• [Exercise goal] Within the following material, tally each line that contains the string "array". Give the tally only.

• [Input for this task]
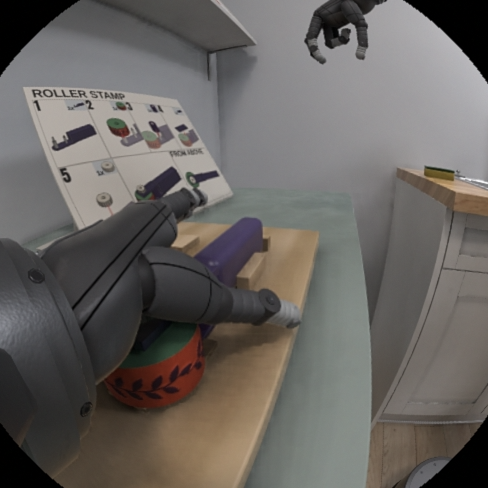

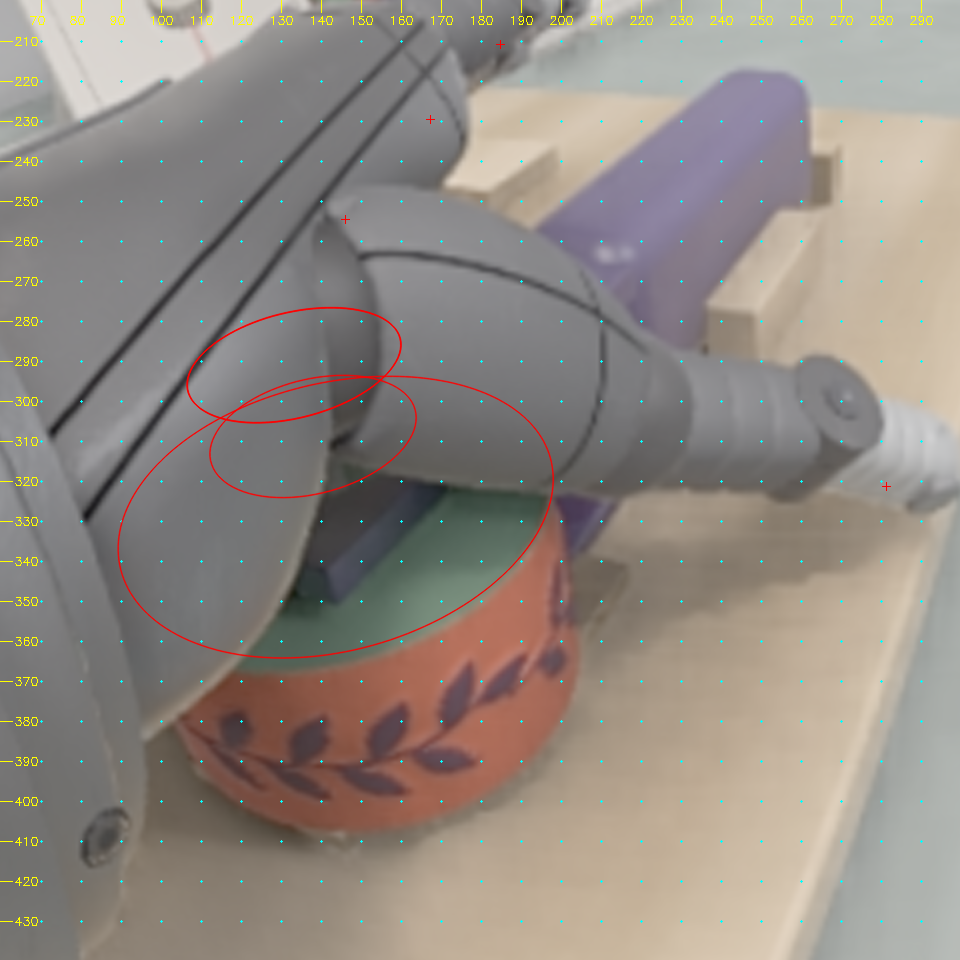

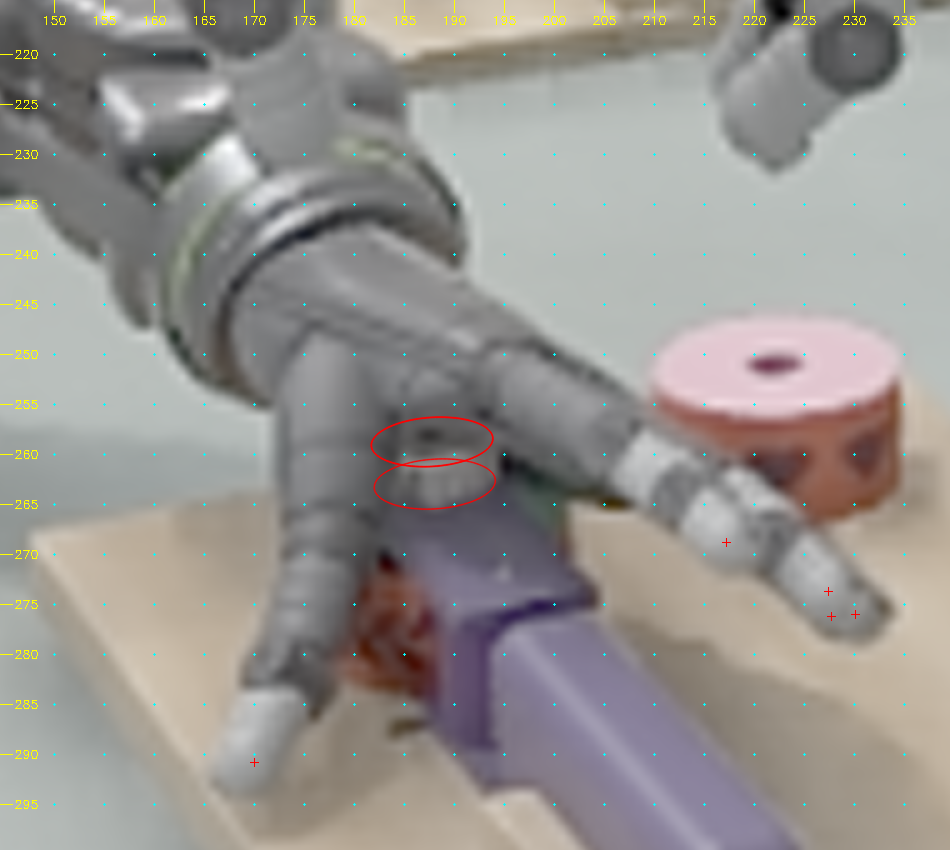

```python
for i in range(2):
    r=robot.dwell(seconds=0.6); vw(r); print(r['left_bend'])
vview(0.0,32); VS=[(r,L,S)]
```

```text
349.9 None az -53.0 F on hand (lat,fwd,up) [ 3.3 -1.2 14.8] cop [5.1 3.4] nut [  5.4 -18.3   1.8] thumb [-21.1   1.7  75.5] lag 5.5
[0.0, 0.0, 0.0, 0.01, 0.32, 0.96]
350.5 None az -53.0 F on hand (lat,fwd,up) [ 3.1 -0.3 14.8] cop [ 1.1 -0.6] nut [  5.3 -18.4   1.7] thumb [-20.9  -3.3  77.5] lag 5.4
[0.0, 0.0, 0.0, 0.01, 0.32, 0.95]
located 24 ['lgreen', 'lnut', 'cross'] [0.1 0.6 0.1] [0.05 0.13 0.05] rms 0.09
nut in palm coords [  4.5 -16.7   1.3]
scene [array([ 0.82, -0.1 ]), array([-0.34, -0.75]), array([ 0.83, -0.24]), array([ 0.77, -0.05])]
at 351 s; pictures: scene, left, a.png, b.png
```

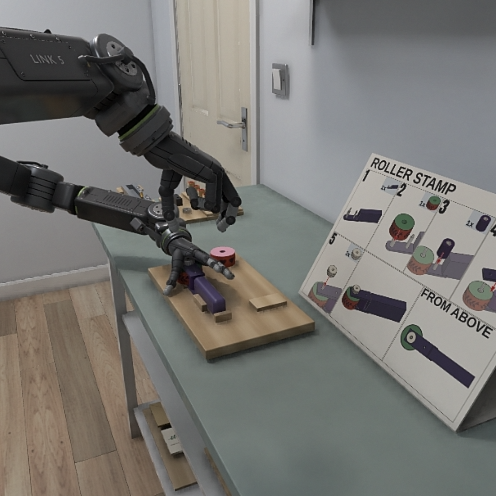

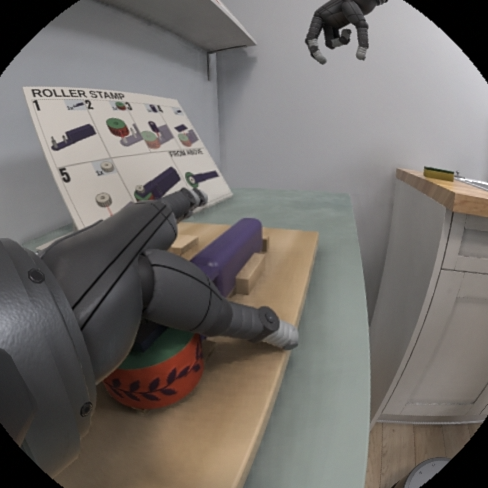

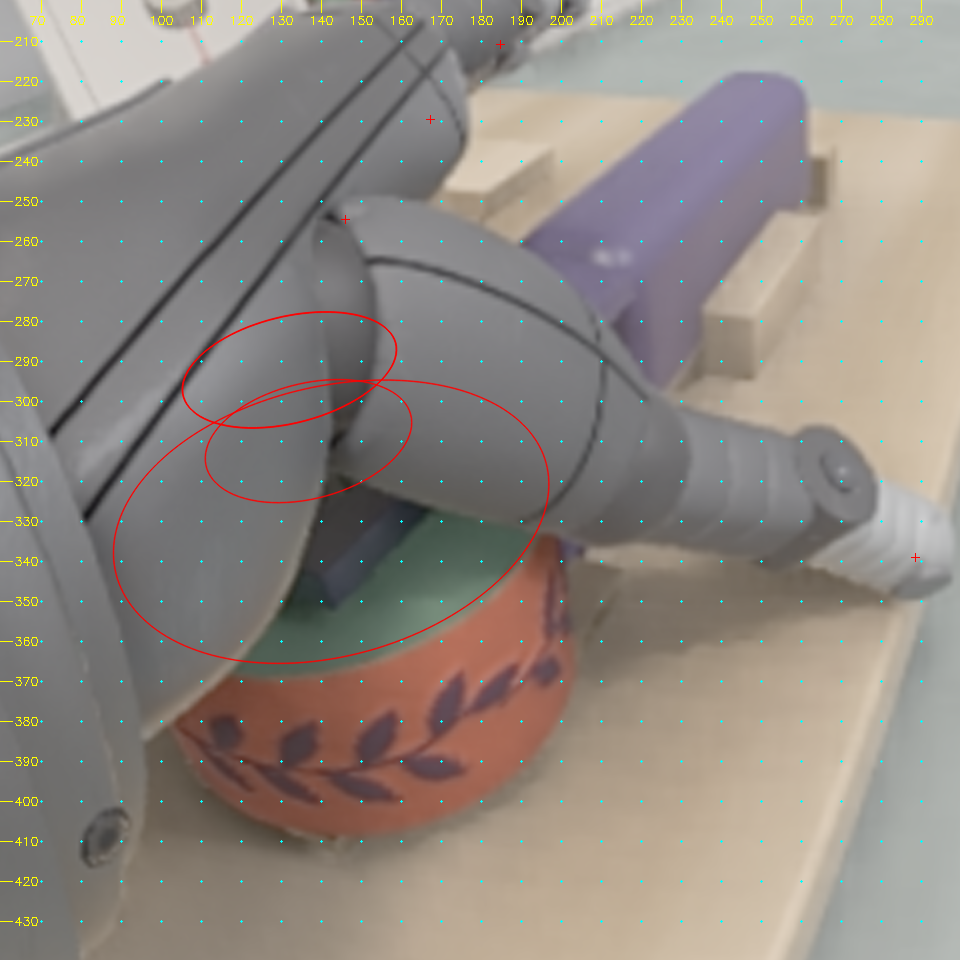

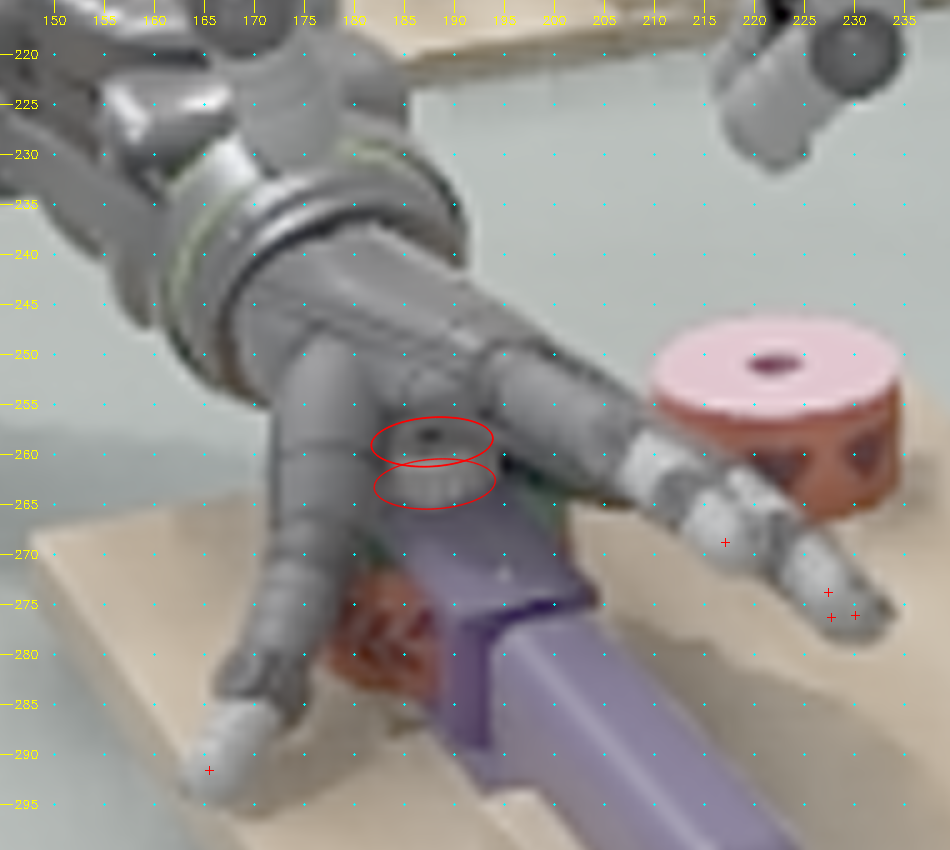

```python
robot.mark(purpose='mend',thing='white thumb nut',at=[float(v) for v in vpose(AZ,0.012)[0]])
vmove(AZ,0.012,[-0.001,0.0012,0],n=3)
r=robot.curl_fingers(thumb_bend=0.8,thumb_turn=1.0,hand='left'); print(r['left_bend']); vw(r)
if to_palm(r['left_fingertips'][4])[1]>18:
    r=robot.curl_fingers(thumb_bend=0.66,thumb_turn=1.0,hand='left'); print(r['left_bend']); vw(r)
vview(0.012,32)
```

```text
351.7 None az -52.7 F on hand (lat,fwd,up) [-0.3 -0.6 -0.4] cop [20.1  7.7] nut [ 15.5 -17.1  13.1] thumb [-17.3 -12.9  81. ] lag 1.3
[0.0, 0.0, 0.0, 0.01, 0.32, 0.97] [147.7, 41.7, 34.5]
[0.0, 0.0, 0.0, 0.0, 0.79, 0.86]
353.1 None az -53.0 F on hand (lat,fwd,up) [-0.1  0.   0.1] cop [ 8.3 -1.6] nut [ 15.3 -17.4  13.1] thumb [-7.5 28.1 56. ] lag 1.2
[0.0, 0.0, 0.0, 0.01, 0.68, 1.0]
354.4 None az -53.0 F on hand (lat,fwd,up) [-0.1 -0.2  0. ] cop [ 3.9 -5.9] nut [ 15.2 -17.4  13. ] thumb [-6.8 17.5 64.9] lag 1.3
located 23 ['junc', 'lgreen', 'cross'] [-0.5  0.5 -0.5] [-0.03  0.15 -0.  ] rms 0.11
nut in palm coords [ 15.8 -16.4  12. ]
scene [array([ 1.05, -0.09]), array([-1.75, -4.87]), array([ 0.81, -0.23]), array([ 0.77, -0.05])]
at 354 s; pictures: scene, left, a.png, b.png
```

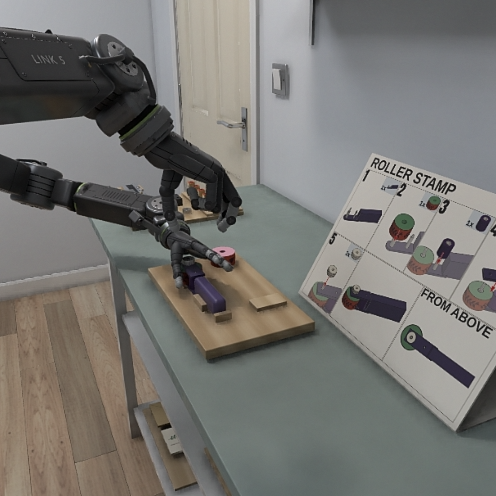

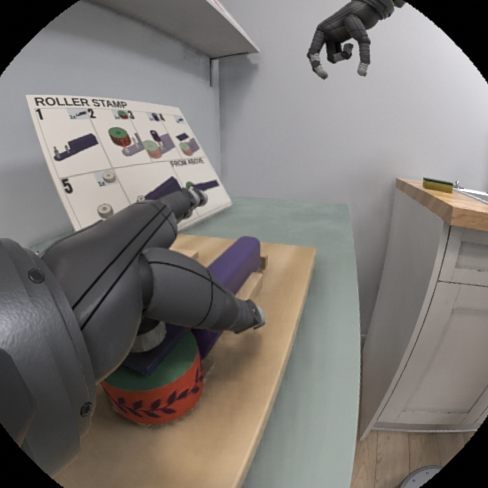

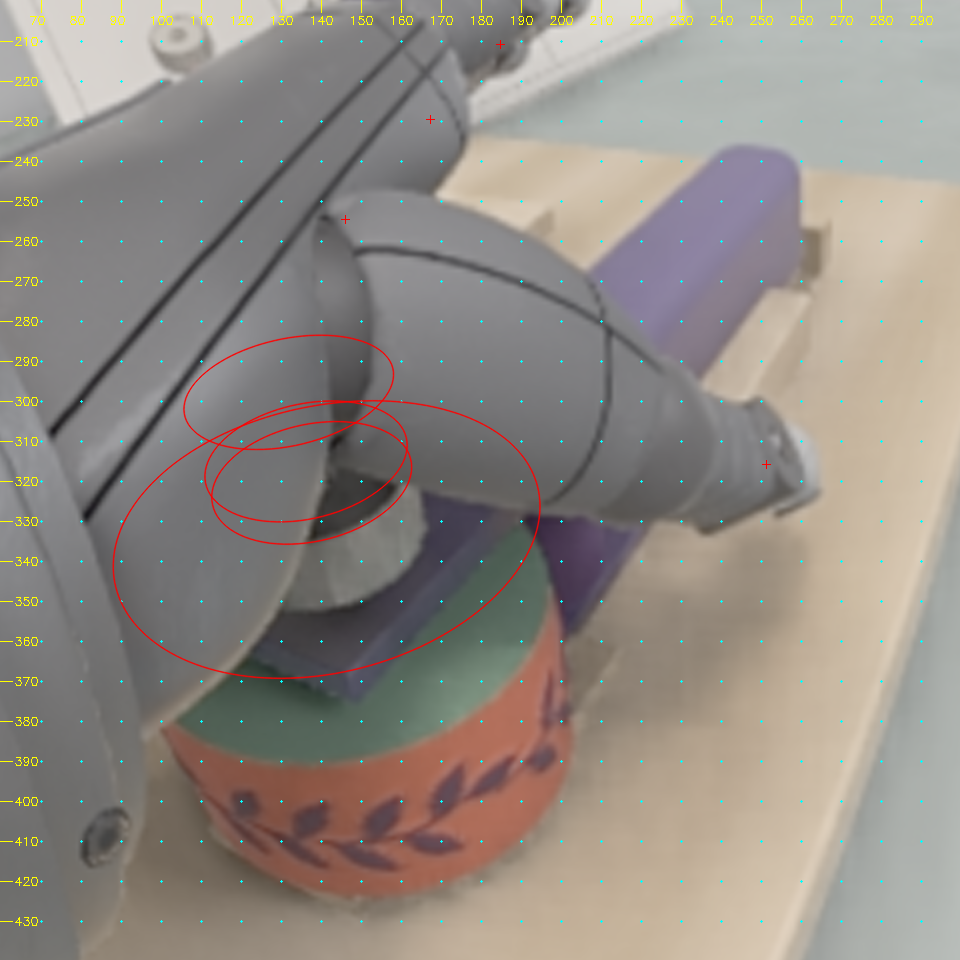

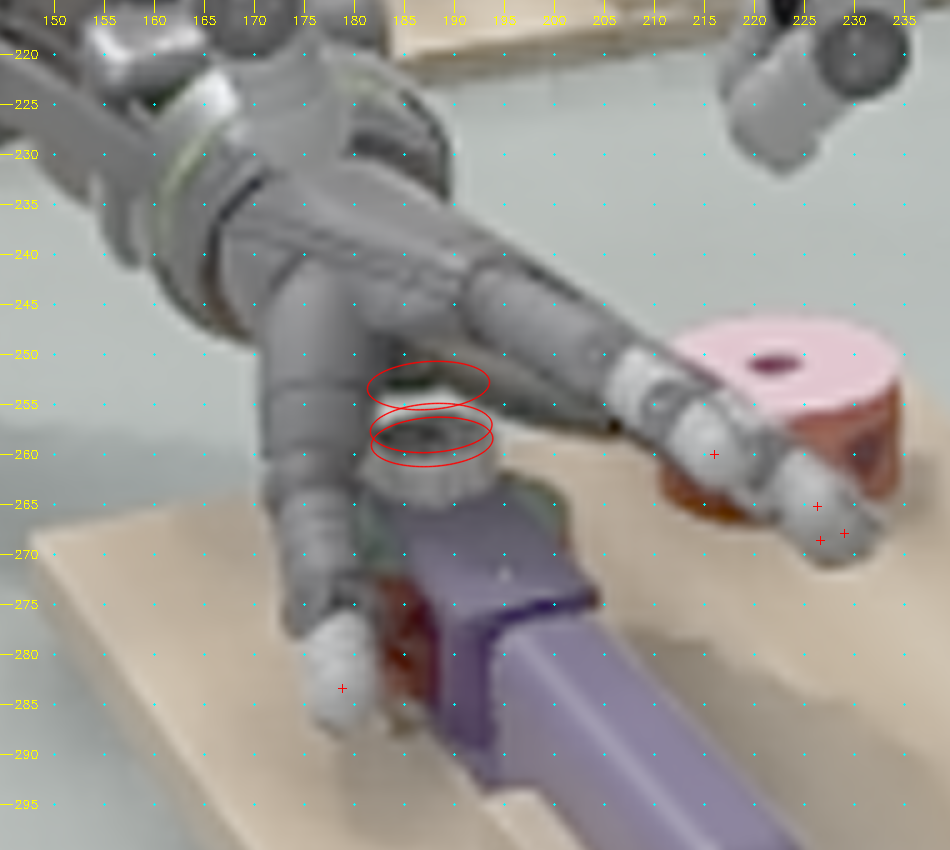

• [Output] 2